Amenra are a Belgian five-piece who have released several albums on their home turf and gained added acclaim for their last two albums, Mass V and Mass VI, which were released by Neurot Recordings. They hit the stage to attract a large gathering for an opening act and did not disappoint. Working through a muffled sound, the group pounded their way onto Western Canadian soil with a hypnotic fury that was equal parts their headlining counterparts and the French metallic hardcore of Morsel; the sweet spot between ethereal soundscapes and tear-your-head-off chaos.
 
A fired-up Converge are a sight and sound to behold. Covering the majority of the material from their latest album, The Dusk in Us, the Boston quartet were on a mission to worm their way into every skull in the building.
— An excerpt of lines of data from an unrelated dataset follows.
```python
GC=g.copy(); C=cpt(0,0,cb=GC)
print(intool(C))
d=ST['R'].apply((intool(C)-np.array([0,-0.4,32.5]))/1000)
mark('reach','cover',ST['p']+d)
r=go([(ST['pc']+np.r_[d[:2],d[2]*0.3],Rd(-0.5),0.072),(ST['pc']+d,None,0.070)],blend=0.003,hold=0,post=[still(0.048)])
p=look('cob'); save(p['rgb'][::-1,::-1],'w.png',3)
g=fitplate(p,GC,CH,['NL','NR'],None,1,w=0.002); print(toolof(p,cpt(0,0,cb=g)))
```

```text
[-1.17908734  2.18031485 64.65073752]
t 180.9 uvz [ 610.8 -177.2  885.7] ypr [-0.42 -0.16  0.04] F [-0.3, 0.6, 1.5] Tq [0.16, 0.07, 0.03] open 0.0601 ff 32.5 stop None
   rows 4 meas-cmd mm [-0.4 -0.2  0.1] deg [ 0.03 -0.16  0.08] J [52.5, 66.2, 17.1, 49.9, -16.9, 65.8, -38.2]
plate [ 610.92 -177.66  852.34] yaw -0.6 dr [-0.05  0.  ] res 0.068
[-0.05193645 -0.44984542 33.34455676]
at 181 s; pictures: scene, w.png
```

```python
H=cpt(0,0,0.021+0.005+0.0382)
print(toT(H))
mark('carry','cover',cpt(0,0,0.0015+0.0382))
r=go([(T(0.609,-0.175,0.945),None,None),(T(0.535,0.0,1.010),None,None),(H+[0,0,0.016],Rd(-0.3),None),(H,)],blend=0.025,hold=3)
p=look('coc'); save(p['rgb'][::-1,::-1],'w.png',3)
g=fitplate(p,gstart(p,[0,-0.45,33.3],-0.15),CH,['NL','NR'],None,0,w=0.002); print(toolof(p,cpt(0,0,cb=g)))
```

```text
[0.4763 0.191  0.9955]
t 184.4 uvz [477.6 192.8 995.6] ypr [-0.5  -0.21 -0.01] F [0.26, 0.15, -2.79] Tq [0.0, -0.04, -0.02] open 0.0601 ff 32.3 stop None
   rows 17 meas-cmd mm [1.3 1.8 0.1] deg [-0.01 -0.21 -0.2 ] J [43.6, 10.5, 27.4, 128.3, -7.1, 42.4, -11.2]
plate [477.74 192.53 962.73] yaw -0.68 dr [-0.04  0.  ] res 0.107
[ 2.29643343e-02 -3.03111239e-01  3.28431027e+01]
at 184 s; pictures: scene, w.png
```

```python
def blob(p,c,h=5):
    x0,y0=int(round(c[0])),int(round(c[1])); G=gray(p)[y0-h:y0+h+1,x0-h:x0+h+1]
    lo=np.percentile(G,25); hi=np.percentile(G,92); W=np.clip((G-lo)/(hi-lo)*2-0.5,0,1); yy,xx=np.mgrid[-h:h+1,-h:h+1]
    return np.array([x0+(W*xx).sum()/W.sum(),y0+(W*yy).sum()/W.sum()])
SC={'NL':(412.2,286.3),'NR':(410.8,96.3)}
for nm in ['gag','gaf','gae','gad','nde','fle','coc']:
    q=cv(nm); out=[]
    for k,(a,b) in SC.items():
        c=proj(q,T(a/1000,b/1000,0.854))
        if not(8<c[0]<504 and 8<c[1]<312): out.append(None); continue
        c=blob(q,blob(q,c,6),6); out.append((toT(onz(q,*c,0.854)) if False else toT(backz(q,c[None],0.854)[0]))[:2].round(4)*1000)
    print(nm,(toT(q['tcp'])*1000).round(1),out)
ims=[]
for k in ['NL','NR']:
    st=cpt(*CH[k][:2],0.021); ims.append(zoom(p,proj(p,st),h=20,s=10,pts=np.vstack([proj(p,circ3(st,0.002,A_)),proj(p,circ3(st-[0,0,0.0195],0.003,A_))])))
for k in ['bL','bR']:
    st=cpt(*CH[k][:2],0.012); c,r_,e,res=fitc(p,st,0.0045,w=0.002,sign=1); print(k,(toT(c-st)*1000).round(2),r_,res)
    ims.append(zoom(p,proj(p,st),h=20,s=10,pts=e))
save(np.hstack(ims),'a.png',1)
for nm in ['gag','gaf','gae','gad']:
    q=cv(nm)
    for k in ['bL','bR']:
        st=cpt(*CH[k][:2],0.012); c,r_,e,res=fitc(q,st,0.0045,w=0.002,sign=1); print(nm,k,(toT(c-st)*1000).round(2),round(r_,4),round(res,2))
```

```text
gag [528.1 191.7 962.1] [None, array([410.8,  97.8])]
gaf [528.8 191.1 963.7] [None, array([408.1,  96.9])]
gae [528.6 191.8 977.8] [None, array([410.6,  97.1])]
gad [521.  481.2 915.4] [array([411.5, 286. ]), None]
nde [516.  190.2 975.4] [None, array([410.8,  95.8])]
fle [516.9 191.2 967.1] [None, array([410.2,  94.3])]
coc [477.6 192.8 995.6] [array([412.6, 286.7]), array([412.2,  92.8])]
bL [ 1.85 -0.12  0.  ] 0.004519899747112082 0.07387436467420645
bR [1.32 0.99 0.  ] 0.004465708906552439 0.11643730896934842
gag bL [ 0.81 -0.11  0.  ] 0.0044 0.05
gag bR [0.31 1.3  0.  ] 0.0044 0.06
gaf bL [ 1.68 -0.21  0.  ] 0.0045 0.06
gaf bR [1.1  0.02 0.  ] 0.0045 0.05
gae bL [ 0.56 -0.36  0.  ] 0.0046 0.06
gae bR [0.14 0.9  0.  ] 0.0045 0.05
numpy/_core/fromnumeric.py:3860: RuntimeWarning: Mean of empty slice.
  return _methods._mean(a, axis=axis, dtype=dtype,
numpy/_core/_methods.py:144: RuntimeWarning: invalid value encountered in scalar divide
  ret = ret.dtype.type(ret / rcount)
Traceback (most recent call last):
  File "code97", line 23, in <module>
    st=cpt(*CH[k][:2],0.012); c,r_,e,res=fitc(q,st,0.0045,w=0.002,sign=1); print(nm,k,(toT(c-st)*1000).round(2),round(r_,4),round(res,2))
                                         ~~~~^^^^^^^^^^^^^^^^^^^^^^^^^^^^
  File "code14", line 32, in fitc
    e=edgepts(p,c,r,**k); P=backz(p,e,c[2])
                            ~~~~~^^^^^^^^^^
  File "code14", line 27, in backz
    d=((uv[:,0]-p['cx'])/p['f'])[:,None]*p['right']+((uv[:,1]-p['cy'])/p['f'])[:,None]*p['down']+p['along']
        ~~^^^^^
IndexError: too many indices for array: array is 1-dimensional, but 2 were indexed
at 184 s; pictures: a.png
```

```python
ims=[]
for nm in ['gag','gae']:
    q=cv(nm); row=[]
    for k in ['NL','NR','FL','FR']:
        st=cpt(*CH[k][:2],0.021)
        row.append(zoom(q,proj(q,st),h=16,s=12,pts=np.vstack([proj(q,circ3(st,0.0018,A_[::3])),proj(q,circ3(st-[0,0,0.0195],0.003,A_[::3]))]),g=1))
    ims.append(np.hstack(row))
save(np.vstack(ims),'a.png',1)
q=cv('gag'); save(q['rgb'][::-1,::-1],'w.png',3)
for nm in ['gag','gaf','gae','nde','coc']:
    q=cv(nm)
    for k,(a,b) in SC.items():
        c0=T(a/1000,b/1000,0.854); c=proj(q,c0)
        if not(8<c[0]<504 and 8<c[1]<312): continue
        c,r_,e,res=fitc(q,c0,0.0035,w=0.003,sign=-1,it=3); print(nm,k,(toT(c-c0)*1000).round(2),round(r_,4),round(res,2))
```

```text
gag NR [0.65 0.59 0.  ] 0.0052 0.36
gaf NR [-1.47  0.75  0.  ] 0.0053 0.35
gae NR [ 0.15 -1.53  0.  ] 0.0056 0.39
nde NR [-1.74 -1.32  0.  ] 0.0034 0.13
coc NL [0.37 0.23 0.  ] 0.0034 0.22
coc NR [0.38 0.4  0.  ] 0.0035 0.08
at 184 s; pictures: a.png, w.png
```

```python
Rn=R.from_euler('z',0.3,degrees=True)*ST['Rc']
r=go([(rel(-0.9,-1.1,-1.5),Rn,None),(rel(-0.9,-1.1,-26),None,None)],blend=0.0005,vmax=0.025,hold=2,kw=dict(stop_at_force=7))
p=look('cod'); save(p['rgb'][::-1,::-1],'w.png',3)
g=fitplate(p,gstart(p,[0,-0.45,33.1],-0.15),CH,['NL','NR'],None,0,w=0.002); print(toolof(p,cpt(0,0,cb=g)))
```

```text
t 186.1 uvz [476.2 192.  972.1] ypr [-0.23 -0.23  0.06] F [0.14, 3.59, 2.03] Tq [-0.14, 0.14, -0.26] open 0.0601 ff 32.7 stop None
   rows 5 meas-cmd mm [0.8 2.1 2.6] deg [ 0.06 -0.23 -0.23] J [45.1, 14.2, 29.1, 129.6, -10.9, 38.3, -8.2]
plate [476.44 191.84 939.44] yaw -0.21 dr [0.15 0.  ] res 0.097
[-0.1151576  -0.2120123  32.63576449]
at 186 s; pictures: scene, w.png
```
Drawing on the spastic forebears of emotional metallic hardcore (Rorschach, Bloodlet, Deadguy) and crusty metal (Nausea, Rudimentary Peni, Amebix), Converge have become that band who can only lead and never follow. Ending with "Concubine," from their landmark 2001 album Jane Doe, the band imploded into silence, then applause, all four of them heaving at the chest in exhaustion as they left the stage.
 
Oakland institution of heaviness Neurosis have never been the types to disappoint. As keyboardist/soundscapes technician Noah Landis did trancelike calisthenics and the other four members assumed their posts, the crush of those first riffs on "Given to the Rising," off 2007's album of the same name, hit hard between the solar plexus and down deep into the gut; a rumble that overpowered the whole room and rendered the near-capacity crowd silent.
 
The following 90 minutes were what a hardcore atheist could only describe as a "religious experience," eight- and nine-minute megaton jams taking listeners to places they never thought they would or could go. Tracks from the group's latest album, Fires Within Fires, sounded particularly imminent and ambient; raging anthems to rattle the heavens.
 
An epiphany took place at the end of the set's third song, "End of the Harvest" (on Neurosis time, this was about 30 minutes in). Its crushing heaviness was repeated in staccato formation and, then, pure silence as no pins were heard dropping. Neurosis's set could have ended there and everyone would have gone home happy. Instead, we got another hour of end times, a glimmering hope for a viable future still simmering beneath the surface.
 
The takeaway was this one of the best live shows in any genre in a long while. But was there ever any doubt?